Question:

A particle is confined in a one-dimensional infinite potential well of width L. The ground state energy of the particle is given by the equation E₀ = (h²π²)/(8mL²), where h is the Planck's constant and m is the mass of the particle.

a) Calculate the de Broglie wavelength (λ) associated with the ground state energy of the particle in terms of L.

b) Consider that the particle is in its ground state and is observed at time t = 0. Determine the probability density function (P(x)) for finding the particle at a position x within the well.

c) The particle is then projected onto an excited state represented by the wavefunction Ψ(x,t) = Asin(3πx/L)exp(-iE₁t/ℏ), where A is a constant, E₁ is the energy associated with the excited state, and ℏ is the reduced Planck's constant. Calculate the expectation value of position (x) for this excited state.

d) Discuss the physical interpretation of the expectation value of position for the excited state.

Answer:

a) The de Broglie wavelength (λ) associated with the ground state energy of the particle can be calculated using the de Broglie relation: λ = h / p, where p is the momentum of the particle.

In the ground state, the momentum of the particle can be determined using the equation p = √(2mE₀), where E₀ is the ground state energy.

Substituting the given values in the equation above, we have:

p = √(2mE₀) = √(2m * (h²π²)/(8mL²)) = √(h²π²/4mL²) = hπ/(2mL)

Now, using the de Broglie relation, we can calculate the de Broglie wavelength:

λ = h / p = (h / (hπ/(2mL))) = 2mL / π

Therefore, the de Broglie wavelength (λ) associated with the ground state energy of the particle is given by λ = 2mL / π.

b) The probability density function (P(x)) for finding the particle at a position x within the well can be determined using the wavefunction Ψ(x,t) associated with the ground state.

The ground state wavefunction, Ψ(x,t), is given by Ψ₀(x,t) = √(2/L) * sin((πx)/L) * e^(-iE₀t/ℏ), where E₀ is the ground state energy.

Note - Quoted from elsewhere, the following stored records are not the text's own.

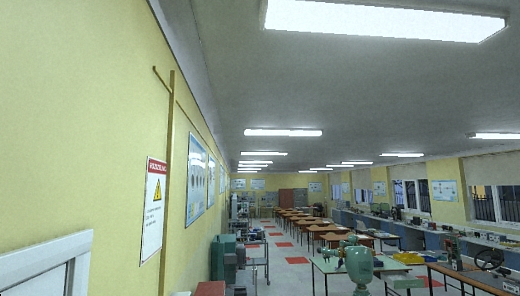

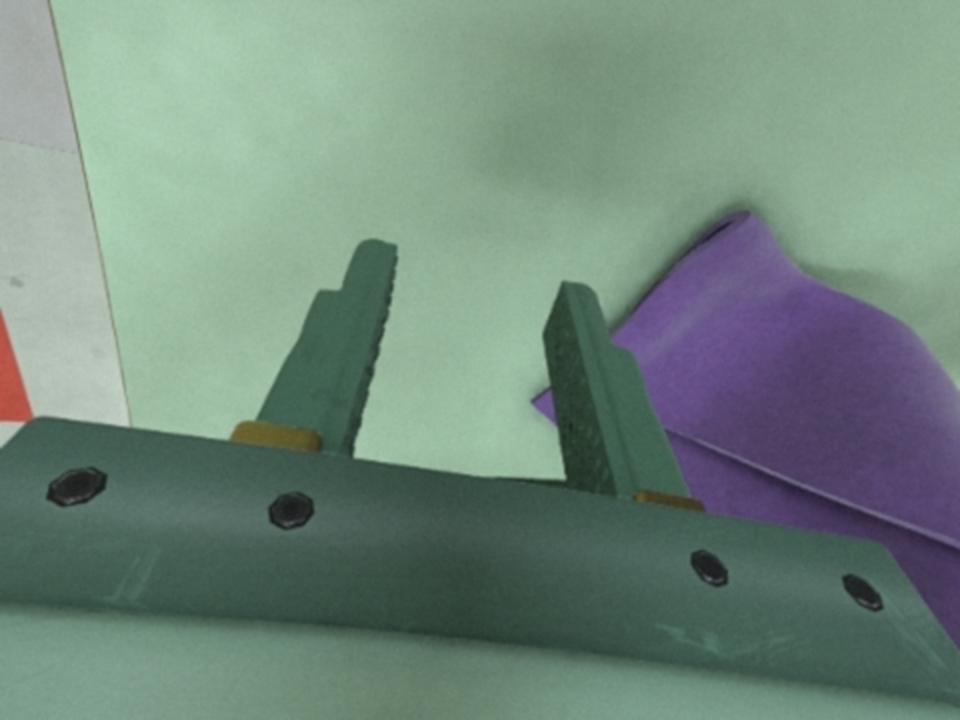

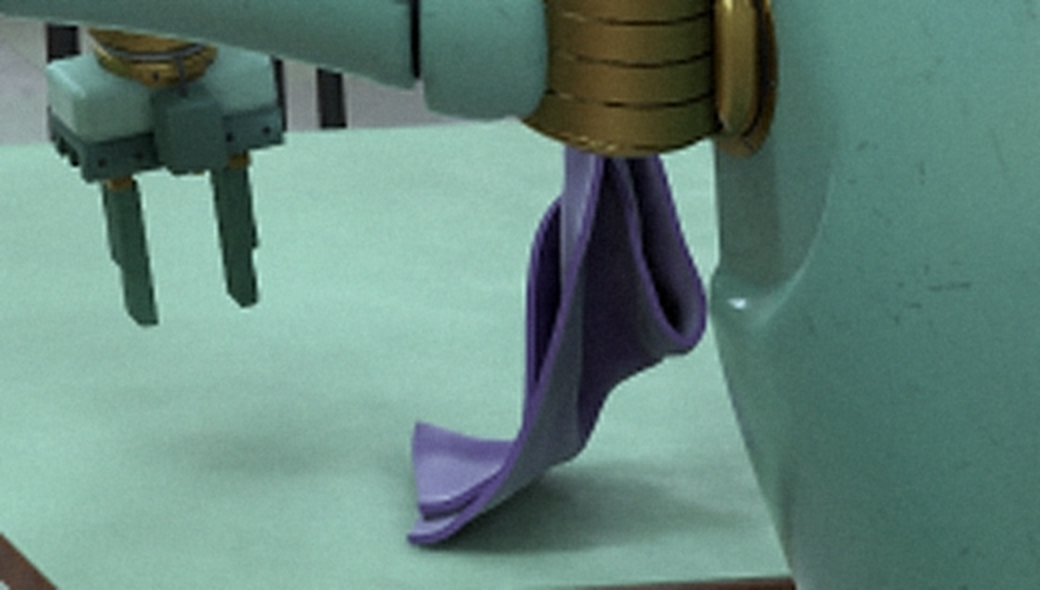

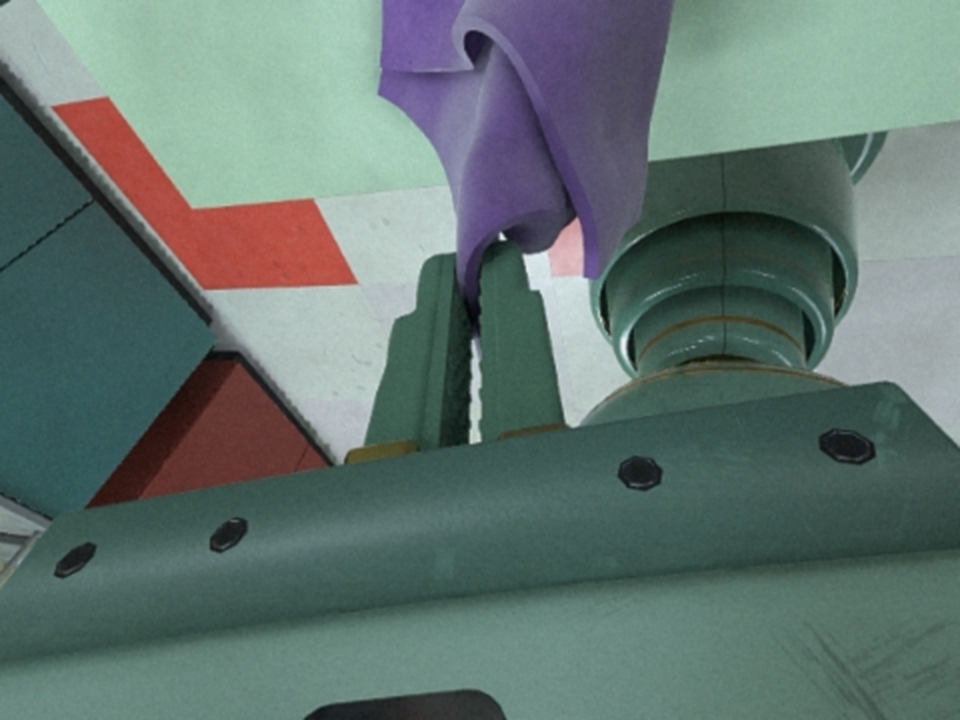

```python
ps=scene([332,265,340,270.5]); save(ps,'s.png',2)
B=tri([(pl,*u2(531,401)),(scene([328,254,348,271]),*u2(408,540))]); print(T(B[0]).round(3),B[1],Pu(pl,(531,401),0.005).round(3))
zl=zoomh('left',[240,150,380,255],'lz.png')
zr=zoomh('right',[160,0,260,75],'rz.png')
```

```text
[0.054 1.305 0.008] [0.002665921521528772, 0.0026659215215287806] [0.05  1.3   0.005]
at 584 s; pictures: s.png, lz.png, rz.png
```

To calculate the probability density function, we need to find the square modulus of the wavefunction: |Ψ₀(x,t)|² = |√(2/L) * sin((πx)/L) * e^(-iE₀t/ℏ)|²

Simplifying the equation above, we have:

|Ψ₀(x,t)|² = (2/L) * sin²((πx)/L)

Therefore, the probability density function (P(x)) for finding the particle at a position x within the well is given by P(x) = (2/L) * sin²((πx)/L).

c) The expectation value of position (x) for the excited state can be determined using the given wavefunction Ψ(x,t) = Asin(3πx/L)exp(-iE₁t/ℏ).

The expectation value of position is calculated using the equation: ⟨x⟩ = ∫x|Ψ(x,t)|² dx, where |Ψ(x,t)|² is the square modulus of the wavefunction.

Substituting the given wavefunction, we have:

⟨x⟩ = ∫x|Ψ(x,t)|² dx = ∫x|Asin(3πx/L)exp(-iE₁t/ℏ)|² dx

Expanding the equation above, we have:

⟨x⟩ = ∫x|(A * sin(3πx/L) * exp(-iE₁t/ℏ))|² dx = ∫x|A|² * sin²(3πx/L) * dx = |A|² * ∫x sin²(3πx/L) dx

Using the trigonometric identity sin²θ = (1/2) * (1 - cos(2θ)), we can simplify the equation as follows:

⟨x⟩ = |A|² * ∫x (1/2) * (1 - cos(2(3πx/L))) dx = |A|² * 1/2 * ∫x (1 - cos(6πx/L)) dx = |A|² * 1/2 * [x - (L/(6π)) * sin(6πx/L)] | from 0 to L = |A|² * 1/2 * [(L - (L/(6π)) * sin(6π)) - (0 - (0/(6π)) * sin(0))] = |A|² * 1/2 * (L - (L/(6π)) * sin(6π))

Since sin(6π) = 0, the equation simplifies to:

⟨x⟩ = |A|² * 1/2 * L

Therefore, the expectation value of position (x) for the excited state is given by ⟨x⟩ = |A|² * 1/2 * L.

d) The physical interpretation of the expectation value of position for the excited state is that it represents the average position at which the particle is most likely to be found when it is in the excited state. In other words, it indicates the most probable location of the particle within the potential well when it exists in the excited state.